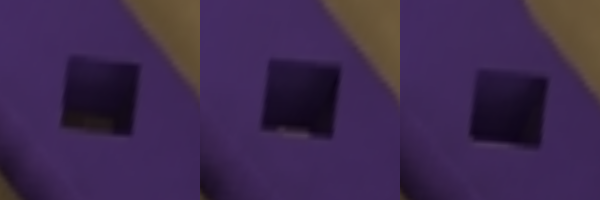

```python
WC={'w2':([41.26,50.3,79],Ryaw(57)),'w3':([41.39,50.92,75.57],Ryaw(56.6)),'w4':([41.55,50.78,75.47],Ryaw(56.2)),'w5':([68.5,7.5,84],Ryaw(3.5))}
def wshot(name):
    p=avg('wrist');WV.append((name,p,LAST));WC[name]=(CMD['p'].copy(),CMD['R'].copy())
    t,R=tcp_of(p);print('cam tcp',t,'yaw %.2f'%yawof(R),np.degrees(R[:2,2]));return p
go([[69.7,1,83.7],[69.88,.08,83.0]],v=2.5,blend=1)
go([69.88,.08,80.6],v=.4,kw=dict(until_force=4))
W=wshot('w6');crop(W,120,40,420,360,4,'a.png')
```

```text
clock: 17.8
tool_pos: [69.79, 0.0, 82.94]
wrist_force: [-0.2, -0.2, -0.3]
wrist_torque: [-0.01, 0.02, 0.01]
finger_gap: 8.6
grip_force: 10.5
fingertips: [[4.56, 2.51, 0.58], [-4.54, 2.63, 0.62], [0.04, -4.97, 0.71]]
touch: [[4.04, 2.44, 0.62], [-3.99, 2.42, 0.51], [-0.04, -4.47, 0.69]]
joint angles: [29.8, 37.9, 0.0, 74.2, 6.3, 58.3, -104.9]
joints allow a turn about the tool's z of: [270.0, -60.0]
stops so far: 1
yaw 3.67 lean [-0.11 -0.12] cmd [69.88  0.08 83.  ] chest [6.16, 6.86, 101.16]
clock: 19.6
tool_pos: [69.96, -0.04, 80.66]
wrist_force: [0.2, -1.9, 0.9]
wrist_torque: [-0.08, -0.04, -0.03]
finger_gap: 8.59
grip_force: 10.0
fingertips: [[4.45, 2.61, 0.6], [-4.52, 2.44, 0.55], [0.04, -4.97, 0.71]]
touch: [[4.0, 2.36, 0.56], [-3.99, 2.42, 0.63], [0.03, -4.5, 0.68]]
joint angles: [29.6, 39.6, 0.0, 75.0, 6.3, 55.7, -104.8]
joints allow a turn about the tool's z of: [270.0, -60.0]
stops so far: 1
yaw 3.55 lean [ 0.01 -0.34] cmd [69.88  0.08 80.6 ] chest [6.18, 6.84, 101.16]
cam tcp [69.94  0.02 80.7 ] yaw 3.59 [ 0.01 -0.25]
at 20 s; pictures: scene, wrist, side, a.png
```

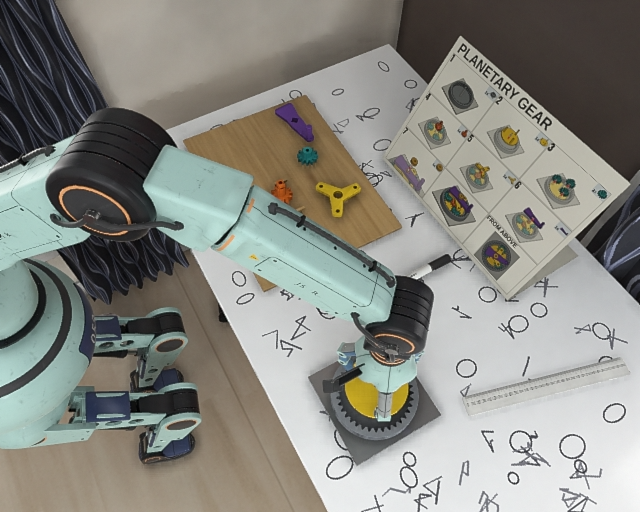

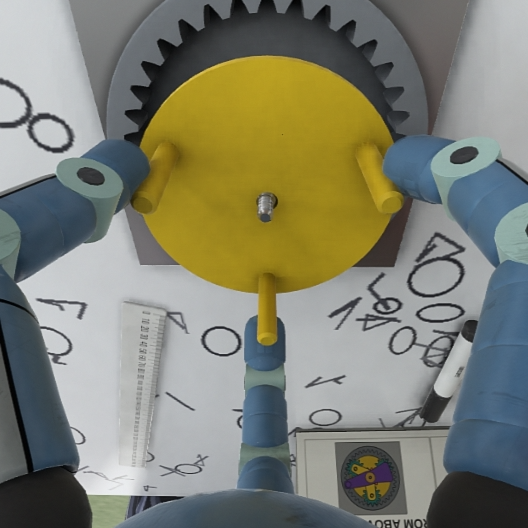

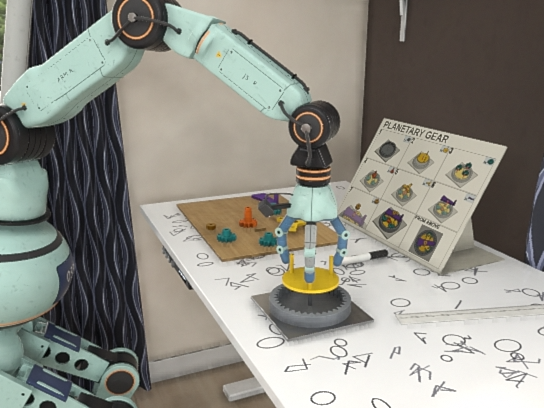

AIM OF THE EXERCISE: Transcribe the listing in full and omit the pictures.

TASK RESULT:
```python
WC={'w2':([41.26,50.3,79],Ryaw(57)),'w3':([41.39,50.92,75.57],Ryaw(56.6)),'w4':([41.55,50.78,75.47],Ryaw(56.2)),'w5':([68.5,7.5,84],Ryaw(3.5))}
def wshot(name):
    p=avg('wrist');WV.append((name,p,LAST));WC[name]=(CMD['p'].copy(),CMD['R'].copy())
    t,R=tcp_of(p);print('cam tcp',t,'yaw %.2f'%yawof(R),np.degrees(R[:2,2]));return p
go([[69.7,1,83.7],[69.88,.08,83.0]],v=2.5,blend=1)
go([69.88,.08,80.6],v=.4,kw=dict(until_force=4))
W=wshot('w6');crop(W,120,40,420,360,4,'a.png')
```

```text
clock: 17.8
tool_pos: [69.79, 0.0, 82.94]
wrist_force: [-0.2, -0.2, -0.3]
wrist_torque: [-0.01, 0.02, 0.01]
finger_gap: 8.6
grip_force: 10.5
fingertips: [[4.56, 2.51, 0.58], [-4.54, 2.63, 0.62], [0.04, -4.97, 0.71]]
touch: [[4.04, 2.44, 0.62], [-3.99, 2.42, 0.51], [-0.04, -4.47, 0.69]]
joint angles: [29.8, 37.9, 0.0, 74.2, 6.3, 58.3, -104.9]
joints allow a turn about the tool's z of: [270.0, -60.0]
stops so far: 1
yaw 3.67 lean [-0.11 -0.12] cmd [69.88  0.08 83.  ] chest [6.16, 6.86, 101.16]
clock: 19.6
tool_pos: [69.96, -0.04, 80.66]
wrist_force: [0.2, -1.9, 0.9]
wrist_torque: [-0.08, -0.04, -0.03]
finger_gap: 8.59
grip_force: 10.0
fingertips: [[4.45, 2.61, 0.6], [-4.52, 2.44, 0.55], [0.04, -4.97, 0.71]]
touch: [[4.0, 2.36, 0.56], [-3.99, 2.42, 0.63], [0.03, -4.5, 0.68]]
joint angles: [29.6, 39.6, 0.0, 75.0, 6.3, 55.7, -104.8]
joints allow a turn about the tool's z of: [270.0, -60.0]
stops so far: 1
yaw 3.55 lean [ 0.01 -0.34] cmd [69.88  0.08 80.6 ] chest [6.18, 6.84, 101.16]
cam tcp [69.94  0.02 80.7 ] yaw 3.59 [ 0.01 -0.25]
at 20 s; pictures: scene, wrist, side, a.png
```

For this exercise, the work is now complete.